Buyology - Martin Lindstrom [18]
It was, and is, a depressingly true-to-life example of what’s going on today in TV commercials. There’s no originality out there—it’s too risky. Uncreative companies are simply imitating other uncreative companies. In the end, everyone’s a loser because we as TV viewers can’t tell one brand from the next. We watch commercial after commercial, but the only thing we’re left with, if they’ve registered in our memories at all, is the image of a shiny, anonymous car and a handful of dust.
ON JUNE 11, 2002, a popular British TV show known as Pop Idol made the transatlantic crossing to the United States, and in its retitled debut as American Idol became one of the most popular and successful shows in American television history virtually overnight. (The story goes that it never would have been aired in the United States if Rupert Murdoch’s daughter, a huge fan of the show, hadn’t persuaded her father to take a chance on it. She knew what she was doing.)
By now, most of us know how the show works. In its first few weeks, the producers and cast of American Idol city-hop around the United States, auditioning aspiring singers whose talent levels range from expert-but-needs-work, to promising, to at times wincingly bad. Over the course of the season, the show’s three judges eliminate all but twenty-four contestants, until finally the home-viewing audience gets the chance to vote each week, with the contestant with the fewest votes getting kicked off. At the end of the season, the last one standing becomes the next American Idol.

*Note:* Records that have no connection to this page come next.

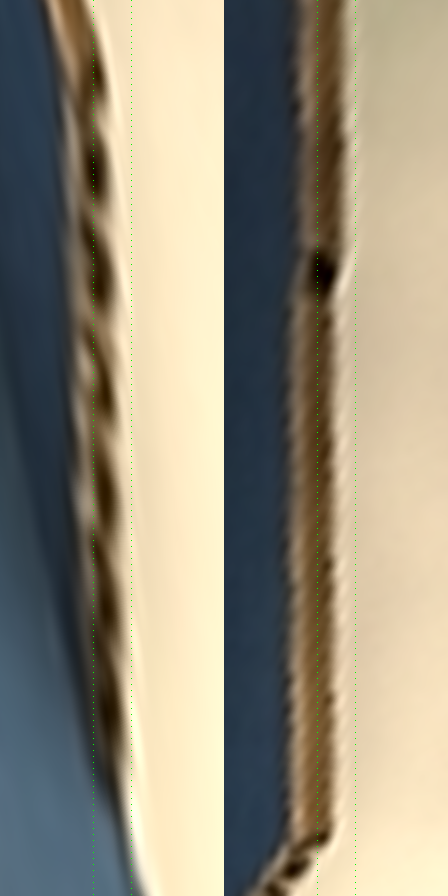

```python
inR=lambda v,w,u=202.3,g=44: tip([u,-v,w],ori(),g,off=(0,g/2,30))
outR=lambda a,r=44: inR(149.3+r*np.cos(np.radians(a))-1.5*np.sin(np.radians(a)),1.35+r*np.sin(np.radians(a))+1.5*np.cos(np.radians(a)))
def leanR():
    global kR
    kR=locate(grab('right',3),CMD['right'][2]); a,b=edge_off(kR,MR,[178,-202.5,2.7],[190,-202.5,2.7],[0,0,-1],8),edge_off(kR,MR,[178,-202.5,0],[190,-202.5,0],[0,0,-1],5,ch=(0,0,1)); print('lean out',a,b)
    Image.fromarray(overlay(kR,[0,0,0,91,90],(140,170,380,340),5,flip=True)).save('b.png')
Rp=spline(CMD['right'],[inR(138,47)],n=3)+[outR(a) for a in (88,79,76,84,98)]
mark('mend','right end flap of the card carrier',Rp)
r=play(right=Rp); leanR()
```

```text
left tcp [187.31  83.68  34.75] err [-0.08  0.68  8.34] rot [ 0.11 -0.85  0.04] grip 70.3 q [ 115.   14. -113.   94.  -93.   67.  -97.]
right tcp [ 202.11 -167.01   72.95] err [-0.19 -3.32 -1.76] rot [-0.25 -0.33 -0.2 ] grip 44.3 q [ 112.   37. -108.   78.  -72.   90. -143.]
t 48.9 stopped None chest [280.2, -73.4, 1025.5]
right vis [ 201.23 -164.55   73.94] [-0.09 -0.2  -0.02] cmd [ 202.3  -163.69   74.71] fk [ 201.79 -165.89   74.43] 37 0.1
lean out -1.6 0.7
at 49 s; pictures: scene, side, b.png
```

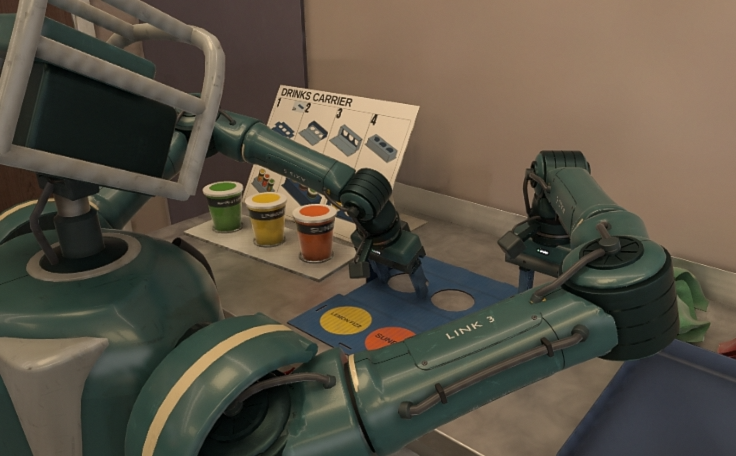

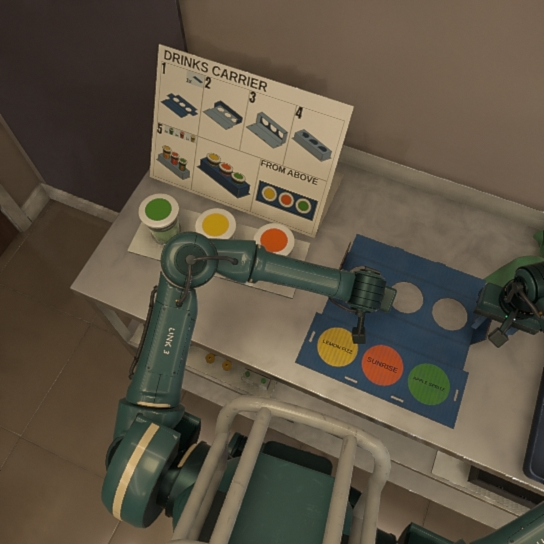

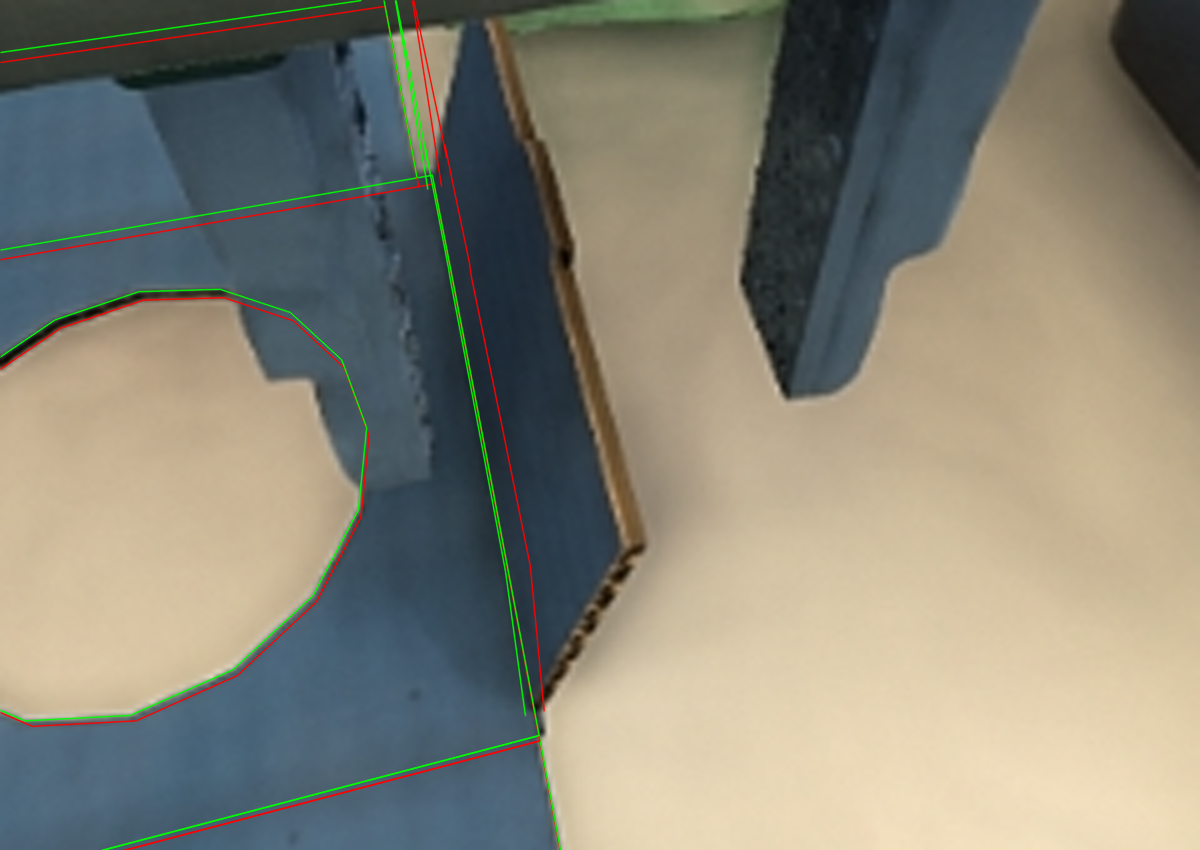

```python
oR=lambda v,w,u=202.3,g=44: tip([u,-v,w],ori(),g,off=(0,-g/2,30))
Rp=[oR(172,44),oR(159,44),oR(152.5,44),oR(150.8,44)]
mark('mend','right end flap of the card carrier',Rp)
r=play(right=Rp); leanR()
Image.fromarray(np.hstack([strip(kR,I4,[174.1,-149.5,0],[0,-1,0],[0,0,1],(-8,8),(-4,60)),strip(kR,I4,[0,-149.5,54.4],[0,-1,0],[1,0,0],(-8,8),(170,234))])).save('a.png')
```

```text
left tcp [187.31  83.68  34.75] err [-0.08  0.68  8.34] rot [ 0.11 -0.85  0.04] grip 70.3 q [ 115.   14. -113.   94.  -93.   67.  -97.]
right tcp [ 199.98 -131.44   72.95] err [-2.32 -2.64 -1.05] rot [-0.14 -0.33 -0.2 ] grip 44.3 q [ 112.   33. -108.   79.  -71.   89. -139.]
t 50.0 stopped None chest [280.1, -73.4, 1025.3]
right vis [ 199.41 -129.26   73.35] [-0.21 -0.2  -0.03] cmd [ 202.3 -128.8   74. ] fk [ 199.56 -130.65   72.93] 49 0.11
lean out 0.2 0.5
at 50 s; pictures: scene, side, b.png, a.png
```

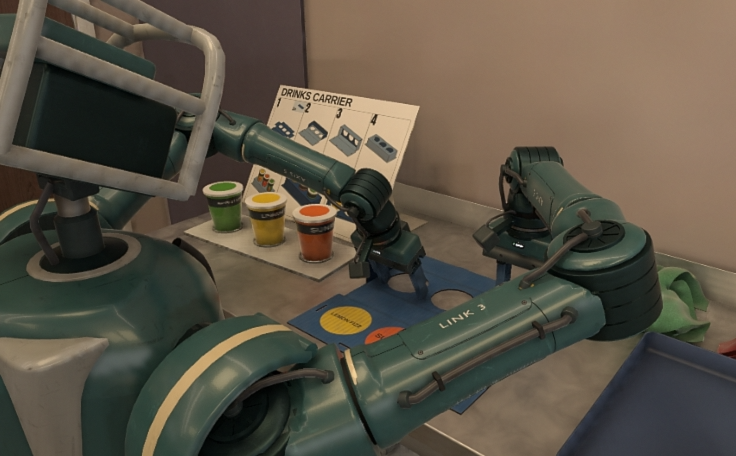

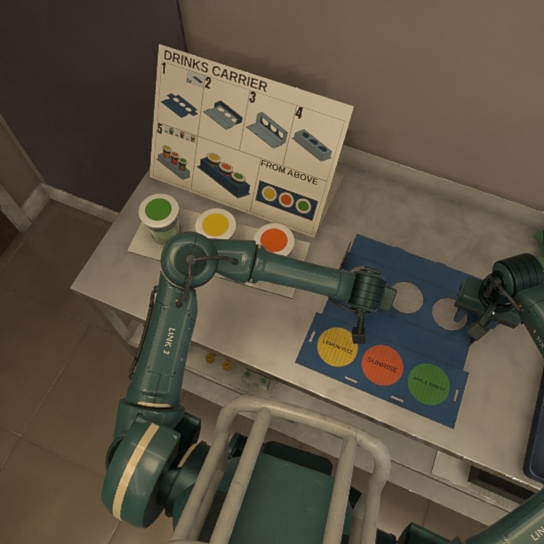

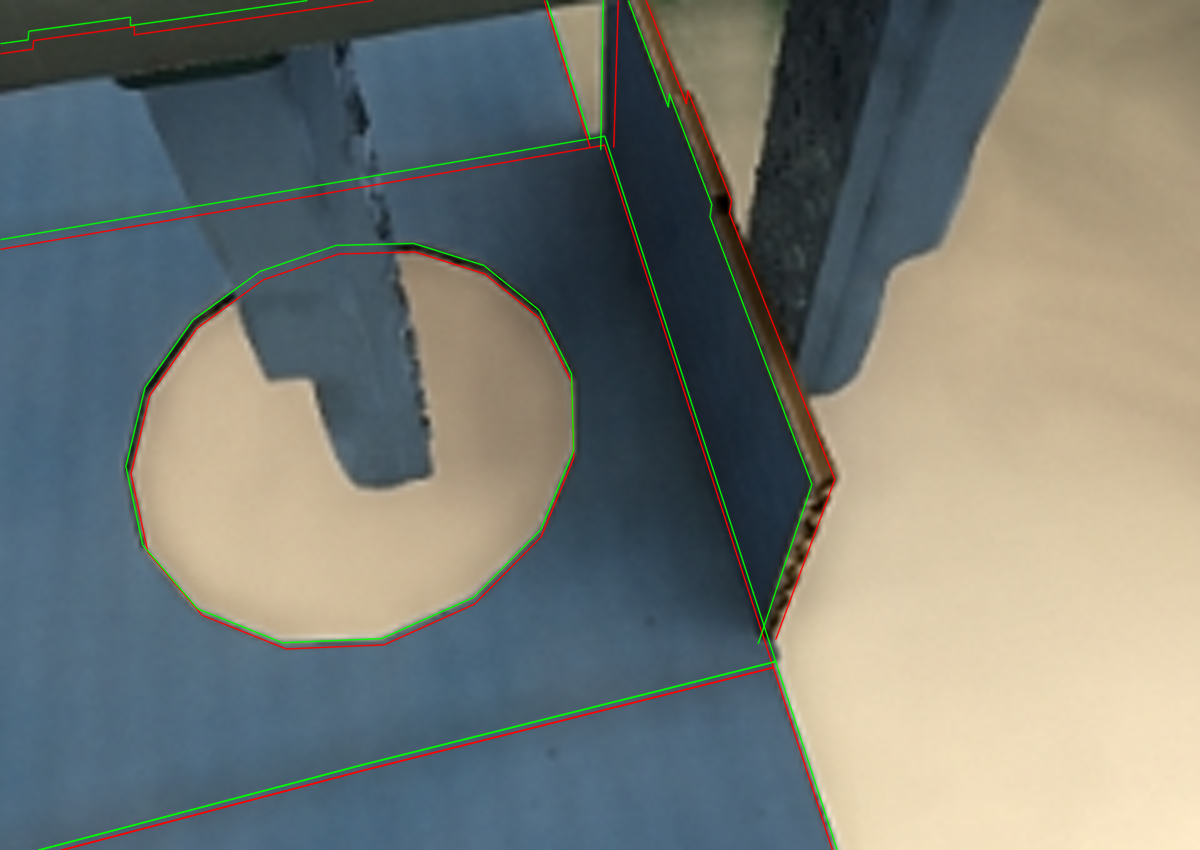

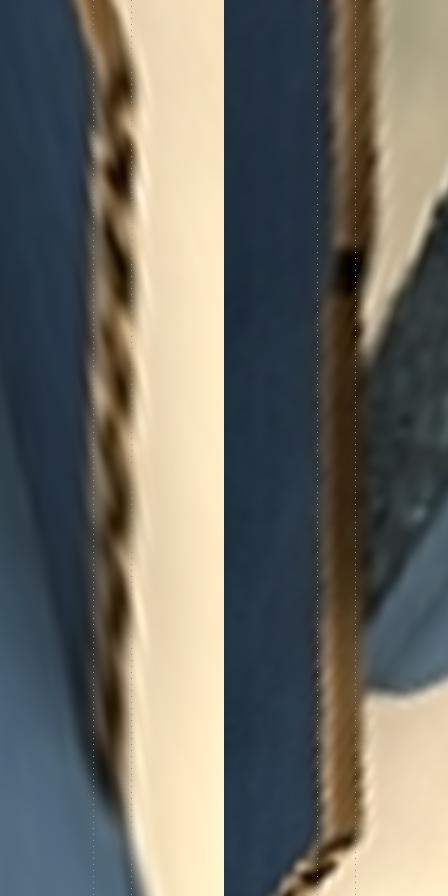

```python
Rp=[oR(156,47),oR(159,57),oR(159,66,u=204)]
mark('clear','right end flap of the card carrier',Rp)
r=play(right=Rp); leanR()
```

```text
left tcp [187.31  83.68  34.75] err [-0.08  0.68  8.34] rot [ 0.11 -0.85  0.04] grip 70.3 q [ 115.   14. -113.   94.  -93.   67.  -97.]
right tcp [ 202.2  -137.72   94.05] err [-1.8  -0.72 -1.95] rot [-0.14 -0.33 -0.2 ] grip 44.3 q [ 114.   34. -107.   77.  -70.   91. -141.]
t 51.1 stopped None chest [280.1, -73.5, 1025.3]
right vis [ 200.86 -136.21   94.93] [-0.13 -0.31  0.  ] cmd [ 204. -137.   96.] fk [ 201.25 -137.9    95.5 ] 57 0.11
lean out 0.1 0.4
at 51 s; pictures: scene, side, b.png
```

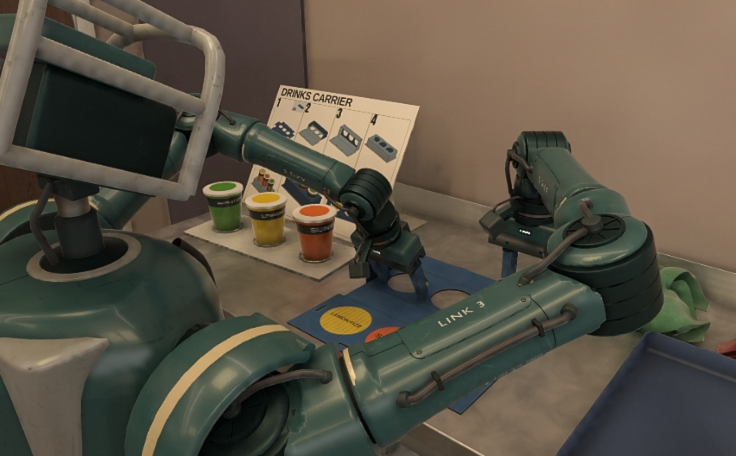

But what do aspiring singers, snarky judges, and dreams of fame, glory, and stardom have to do with the next part of our study? Everything. Until now, I’d only suspected that traditional advertising and marketing strategies like commercials and product placement didn’t work—but now it was time to put them to the ultimate test.
American Idol has three main sponsors, Cingular Wireless (which has since been bought by AT&T, but I’ll refer to it in this chapter as Cingular because that was its name at the time the ads ran), the Ford Motor Company, and Coca-Cola, each of whom fork over an estimated $26 million annually to have their brands featured on one of the highest-rated shows in television history.
And this is only a small part of an enormous and expensive worldwide industry. According to a study conducted by PQ Media, in 2006, companies paid a total of $3.36 billion globally to have their products featured in various TV shows, music videos, and movies. In 2007, this increased to $4.38 billion and is predicted to reach a whopping $7.6 billion by 2010.2 That’s a whole lot of money, given that this would be the first time that the effectiveness of product placement has ever been scientifically tested or validated. As I mentioned, I can’t remember what I ate for dinner the other night, much less the Honda commercial I saw on TV yesterday. So who’s to say I’ll remember what soft drink Simon Cowell was sipping as he leaned forward, eyes gleaming, to lambaste yet another poor soul’s rendition of Alicia Keys’s “Fallin’”?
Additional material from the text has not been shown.